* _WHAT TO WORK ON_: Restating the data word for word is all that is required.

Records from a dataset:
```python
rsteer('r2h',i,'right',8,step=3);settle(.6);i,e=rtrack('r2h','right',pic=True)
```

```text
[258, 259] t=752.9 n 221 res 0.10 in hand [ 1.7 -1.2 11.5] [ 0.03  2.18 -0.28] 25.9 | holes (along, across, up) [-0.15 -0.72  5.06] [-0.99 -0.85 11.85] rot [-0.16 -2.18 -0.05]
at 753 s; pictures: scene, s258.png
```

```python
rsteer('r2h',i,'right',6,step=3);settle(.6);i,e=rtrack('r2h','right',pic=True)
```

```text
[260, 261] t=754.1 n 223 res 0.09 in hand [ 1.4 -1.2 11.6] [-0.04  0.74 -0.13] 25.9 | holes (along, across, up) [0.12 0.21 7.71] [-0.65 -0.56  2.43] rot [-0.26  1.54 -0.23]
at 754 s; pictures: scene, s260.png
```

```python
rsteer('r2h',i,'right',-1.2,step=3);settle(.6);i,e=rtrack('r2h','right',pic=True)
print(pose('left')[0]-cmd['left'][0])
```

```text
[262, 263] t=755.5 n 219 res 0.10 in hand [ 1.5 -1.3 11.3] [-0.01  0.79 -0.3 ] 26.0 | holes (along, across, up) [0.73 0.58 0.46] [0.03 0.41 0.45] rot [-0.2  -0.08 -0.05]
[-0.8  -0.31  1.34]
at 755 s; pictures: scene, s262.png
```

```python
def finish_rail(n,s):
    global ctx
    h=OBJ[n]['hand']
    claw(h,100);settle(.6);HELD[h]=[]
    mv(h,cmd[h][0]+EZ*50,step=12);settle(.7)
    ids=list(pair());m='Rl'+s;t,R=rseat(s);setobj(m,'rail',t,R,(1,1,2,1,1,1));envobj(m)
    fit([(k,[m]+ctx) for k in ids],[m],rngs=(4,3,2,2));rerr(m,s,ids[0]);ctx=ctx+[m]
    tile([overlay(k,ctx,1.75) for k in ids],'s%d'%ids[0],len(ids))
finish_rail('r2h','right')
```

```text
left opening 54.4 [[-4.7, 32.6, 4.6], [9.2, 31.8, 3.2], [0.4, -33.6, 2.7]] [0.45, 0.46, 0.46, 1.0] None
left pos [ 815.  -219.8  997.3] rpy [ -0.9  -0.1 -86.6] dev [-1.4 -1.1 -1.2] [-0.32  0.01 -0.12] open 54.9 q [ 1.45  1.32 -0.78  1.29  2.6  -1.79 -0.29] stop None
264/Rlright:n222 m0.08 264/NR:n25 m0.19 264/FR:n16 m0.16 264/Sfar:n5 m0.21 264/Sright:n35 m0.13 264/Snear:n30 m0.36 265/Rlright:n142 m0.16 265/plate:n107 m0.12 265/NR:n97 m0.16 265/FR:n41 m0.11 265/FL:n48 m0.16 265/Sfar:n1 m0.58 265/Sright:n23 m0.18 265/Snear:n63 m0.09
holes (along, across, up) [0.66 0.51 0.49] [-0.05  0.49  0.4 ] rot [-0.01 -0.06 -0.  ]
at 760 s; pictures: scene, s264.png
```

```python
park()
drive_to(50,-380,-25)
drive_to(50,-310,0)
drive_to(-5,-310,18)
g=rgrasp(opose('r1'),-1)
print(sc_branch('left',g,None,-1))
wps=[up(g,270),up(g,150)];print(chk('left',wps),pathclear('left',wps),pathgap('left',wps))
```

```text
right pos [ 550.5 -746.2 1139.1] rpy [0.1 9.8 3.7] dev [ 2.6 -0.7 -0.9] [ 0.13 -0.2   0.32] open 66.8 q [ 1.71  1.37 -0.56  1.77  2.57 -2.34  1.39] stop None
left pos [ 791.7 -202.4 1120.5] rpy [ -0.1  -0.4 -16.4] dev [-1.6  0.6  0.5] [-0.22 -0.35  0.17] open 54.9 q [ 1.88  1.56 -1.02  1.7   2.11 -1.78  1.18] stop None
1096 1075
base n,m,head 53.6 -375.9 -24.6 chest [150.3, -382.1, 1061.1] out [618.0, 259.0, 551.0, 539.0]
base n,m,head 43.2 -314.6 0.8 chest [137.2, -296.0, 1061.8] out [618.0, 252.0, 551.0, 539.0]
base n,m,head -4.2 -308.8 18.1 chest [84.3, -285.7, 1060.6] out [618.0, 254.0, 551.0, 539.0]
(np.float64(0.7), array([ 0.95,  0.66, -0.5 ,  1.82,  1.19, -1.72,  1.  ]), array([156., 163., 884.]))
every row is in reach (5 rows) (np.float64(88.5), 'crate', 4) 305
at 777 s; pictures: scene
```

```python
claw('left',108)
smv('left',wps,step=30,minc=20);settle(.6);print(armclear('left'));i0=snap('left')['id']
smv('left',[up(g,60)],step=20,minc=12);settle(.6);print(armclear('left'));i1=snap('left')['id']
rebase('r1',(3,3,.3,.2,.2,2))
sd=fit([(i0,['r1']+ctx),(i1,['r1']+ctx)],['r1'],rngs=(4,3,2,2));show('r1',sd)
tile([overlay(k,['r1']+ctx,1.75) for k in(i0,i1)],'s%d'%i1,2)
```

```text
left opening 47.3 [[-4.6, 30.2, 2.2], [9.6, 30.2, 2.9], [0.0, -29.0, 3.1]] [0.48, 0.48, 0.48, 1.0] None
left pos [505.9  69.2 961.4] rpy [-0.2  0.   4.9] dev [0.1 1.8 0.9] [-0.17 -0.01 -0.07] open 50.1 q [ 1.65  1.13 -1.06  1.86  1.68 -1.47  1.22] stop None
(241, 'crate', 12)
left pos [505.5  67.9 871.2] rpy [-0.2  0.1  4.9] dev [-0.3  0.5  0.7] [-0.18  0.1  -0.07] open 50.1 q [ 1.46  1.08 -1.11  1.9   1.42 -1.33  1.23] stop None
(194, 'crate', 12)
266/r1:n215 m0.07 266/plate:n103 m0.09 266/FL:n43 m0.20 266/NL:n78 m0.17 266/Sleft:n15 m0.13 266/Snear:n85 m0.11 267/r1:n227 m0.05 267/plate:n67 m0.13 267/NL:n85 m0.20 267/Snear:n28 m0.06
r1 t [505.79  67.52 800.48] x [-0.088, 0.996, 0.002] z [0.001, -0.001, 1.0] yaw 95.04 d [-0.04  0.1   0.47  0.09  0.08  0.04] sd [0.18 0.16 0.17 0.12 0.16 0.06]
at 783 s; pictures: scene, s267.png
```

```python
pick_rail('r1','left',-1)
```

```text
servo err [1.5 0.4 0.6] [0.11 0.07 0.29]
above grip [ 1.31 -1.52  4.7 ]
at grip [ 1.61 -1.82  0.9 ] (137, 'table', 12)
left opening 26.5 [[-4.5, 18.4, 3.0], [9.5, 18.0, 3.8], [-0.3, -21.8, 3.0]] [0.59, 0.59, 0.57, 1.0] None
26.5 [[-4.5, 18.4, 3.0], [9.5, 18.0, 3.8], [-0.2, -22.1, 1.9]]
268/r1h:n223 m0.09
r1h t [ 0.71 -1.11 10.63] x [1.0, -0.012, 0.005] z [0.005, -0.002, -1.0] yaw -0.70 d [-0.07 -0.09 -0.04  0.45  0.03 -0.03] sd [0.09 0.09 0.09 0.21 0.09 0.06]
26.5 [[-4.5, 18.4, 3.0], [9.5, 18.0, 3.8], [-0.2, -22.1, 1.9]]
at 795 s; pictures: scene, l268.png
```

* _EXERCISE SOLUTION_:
```python
rsteer('r2h',i,'right',8,step=3);settle(.6);i,e=rtrack('r2h','right',pic=True)
```

```text
[258, 259] t=752.9 n 221 res 0.10 in hand [ 1.7 -1.2 11.5] [ 0.03  2.18 -0.28] 25.9 | holes (along, across, up) [-0.15 -0.72  5.06] [-0.99 -0.85 11.85] rot [-0.16 -2.18 -0.05]
at 753 s; pictures: scene, s258.png
```

```python
rsteer('r2h',i,'right',6,step=3);settle(.6);i,e=rtrack('r2h','right',pic=True)
```

```text
[260, 261] t=754.1 n 223 res 0.09 in hand [ 1.4 -1.2 11.6] [-0.04  0.74 -0.13] 25.9 | holes (along, across, up) [0.12 0.21 7.71] [-0.65 -0.56  2.43] rot [-0.26  1.54 -0.23]
at 754 s; pictures: scene, s260.png
```

```python
rsteer('r2h',i,'right',-1.2,step=3);settle(.6);i,e=rtrack('r2h','right',pic=True)
print(pose('left')[0]-cmd['left'][0])
```

```text
[262, 263] t=755.5 n 219 res 0.10 in hand [ 1.5 -1.3 11.3] [-0.01  0.79 -0.3 ] 26.0 | holes (along, across, up) [0.73 0.58 0.46] [0.03 0.41 0.45] rot [-0.2  -0.08 -0.05]
[-0.8  -0.31  1.34]
at 755 s; pictures: scene, s262.png
```

```python
def finish_rail(n,s):
    global ctx
    h=OBJ[n]['hand']
    claw(h,100);settle(.6);HELD[h]=[]
    mv(h,cmd[h][0]+EZ*50,step=12);settle(.7)
    ids=list(pair());m='Rl'+s;t,R=rseat(s);setobj(m,'rail',t,R,(1,1,2,1,1,1));envobj(m)
    fit([(k,[m]+ctx) for k in ids],[m],rngs=(4,3,2,2));rerr(m,s,ids[0]);ctx=ctx+[m]
    tile([overlay(k,ctx,1.75) for k in ids],'s%d'%ids[0],len(ids))
finish_rail('r2h','right')
```

```text
left opening 54.4 [[-4.7, 32.6, 4.6], [9.2, 31.8, 3.2], [0.4, -33.6, 2.7]] [0.45, 0.46, 0.46, 1.0] None
left pos [ 815.  -219.8  997.3] rpy [ -0.9  -0.1 -86.6] dev [-1.4 -1.1 -1.2] [-0.32  0.01 -0.12] open 54.9 q [ 1.45  1.32 -0.78  1.29  2.6  -1.79 -0.29] stop None
264/Rlright:n222 m0.08 264/NR:n25 m0.19 264/FR:n16 m0.16 264/Sfar:n5 m0.21 264/Sright:n35 m0.13 264/Snear:n30 m0.36 265/Rlright:n142 m0.16 265/plate:n107 m0.12 265/NR:n97 m0.16 265/FR:n41 m0.11 265/FL:n48 m0.16 265/Sfar:n1 m0.58 265/Sright:n23 m0.18 265/Snear:n63 m0.09
holes (along, across, up) [0.66 0.51 0.49] [-0.05  0.49  0.4 ] rot [-0.01 -0.06 -0.  ]
at 760 s; pictures: scene, s264.png
```

```python
park()
drive_to(50,-380,-25)
drive_to(50,-310,0)
drive_to(-5,-310,18)
g=rgrasp(opose('r1'),-1)
print(sc_branch('left',g,None,-1))
wps=[up(g,270),up(g,150)];print(chk('left',wps),pathclear('left',wps),pathgap('left',wps))
```

```text
right pos [ 550.5 -746.2 1139.1] rpy [0.1 9.8 3.7] dev [ 2.6 -0.7 -0.9] [ 0.13 -0.2   0.32] open 66.8 q [ 1.71  1.37 -0.56  1.77  2.57 -2.34  1.39] stop None
left pos [ 791.7 -202.4 1120.5] rpy [ -0.1  -0.4 -16.4] dev [-1.6  0.6  0.5] [-0.22 -0.35  0.17] open 54.9 q [ 1.88  1.56 -1.02  1.7   2.11 -1.78  1.18] stop None
1096 1075
base n,m,head 53.6 -375.9 -24.6 chest [150.3, -382.1, 1061.1] out [618.0, 259.0, 551.0, 539.0]
base n,m,head 43.2 -314.6 0.8 chest [137.2, -296.0, 1061.8] out [618.0, 252.0, 551.0, 539.0]
base n,m,head -4.2 -308.8 18.1 chest [84.3, -285.7, 1060.6] out [618.0, 254.0, 551.0, 539.0]
(np.float64(0.7), array([ 0.95,  0.66, -0.5 ,  1.82,  1.19, -1.72,  1.  ]), array([156., 163., 884.]))
every row is in reach (5 rows) (np.float64(88.5), 'crate', 4) 305
at 777 s; pictures: scene
```

```python
claw('left',108)
smv('left',wps,step=30,minc=20);settle(.6);print(armclear('left'));i0=snap('left')['id']
smv('left',[up(g,60)],step=20,minc=12);settle(.6);print(armclear('left'));i1=snap('left')['id']
rebase('r1',(3,3,.3,.2,.2,2))
sd=fit([(i0,['r1']+ctx),(i1,['r1']+ctx)],['r1'],rngs=(4,3,2,2));show('r1',sd)
tile([overlay(k,['r1']+ctx,1.75) for k in(i0,i1)],'s%d'%i1,2)
```

```text
left opening 47.3 [[-4.6, 30.2, 2.2], [9.6, 30.2, 2.9], [0.0, -29.0, 3.1]] [0.48, 0.48, 0.48, 1.0] None
left pos [505.9  69.2 961.4] rpy [-0.2  0.   4.9] dev [0.1 1.8 0.9] [-0.17 -0.01 -0.07] open 50.1 q [ 1.65  1.13 -1.06  1.86  1.68 -1.47  1.22] stop None
(241, 'crate', 12)
left pos [505.5  67.9 871.2] rpy [-0.2  0.1  4.9] dev [-0.3  0.5  0.7] [-0.18  0.1  -0.07] open 50.1 q [ 1.46  1.08 -1.11  1.9   1.42 -1.33  1.23] stop None
(194, 'crate', 12)
266/r1:n215 m0.07 266/plate:n103 m0.09 266/FL:n43 m0.20 266/NL:n78 m0.17 266/Sleft:n15 m0.13 266/Snear:n85 m0.11 267/r1:n227 m0.05 267/plate:n67 m0.13 267/NL:n85 m0.20 267/Snear:n28 m0.06
r1 t [505.79  67.52 800.48] x [-0.088, 0.996, 0.002] z [0.001, -0.001, 1.0] yaw 95.04 d [-0.04  0.1   0.47  0.09  0.08  0.04] sd [0.18 0.16 0.17 0.12 0.16 0.06]
at 783 s; pictures: scene, s267.png
```

```python
pick_rail('r1','left',-1)
```

```text
servo err [1.5 0.4 0.6] [0.11 0.07 0.29]
above grip [ 1.31 -1.52  4.7 ]
at grip [ 1.61 -1.82  0.9 ] (137, 'table', 12)
left opening 26.5 [[-4.5, 18.4, 3.0], [9.5, 18.0, 3.8], [-0.3, -21.8, 3.0]] [0.59, 0.59, 0.57, 1.0] None
26.5 [[-4.5, 18.4, 3.0], [9.5, 18.0, 3.8], [-0.2, -22.1, 1.9]]
268/r1h:n223 m0.09
r1h t [ 0.71 -1.11 10.63] x [1.0, -0.012, 0.005] z [0.005, -0.002, -1.0] yaw -0.70 d [-0.07 -0.09 -0.04  0.45  0.03 -0.03] sd [0.09 0.09 0.09 0.21 0.09 0.06]
26.5 [[-4.5, 18.4, 3.0], [9.5, 18.0, 3.8], [-0.2, -22.1, 1.9]]
at 795 s; pictures: scene, l268.png
```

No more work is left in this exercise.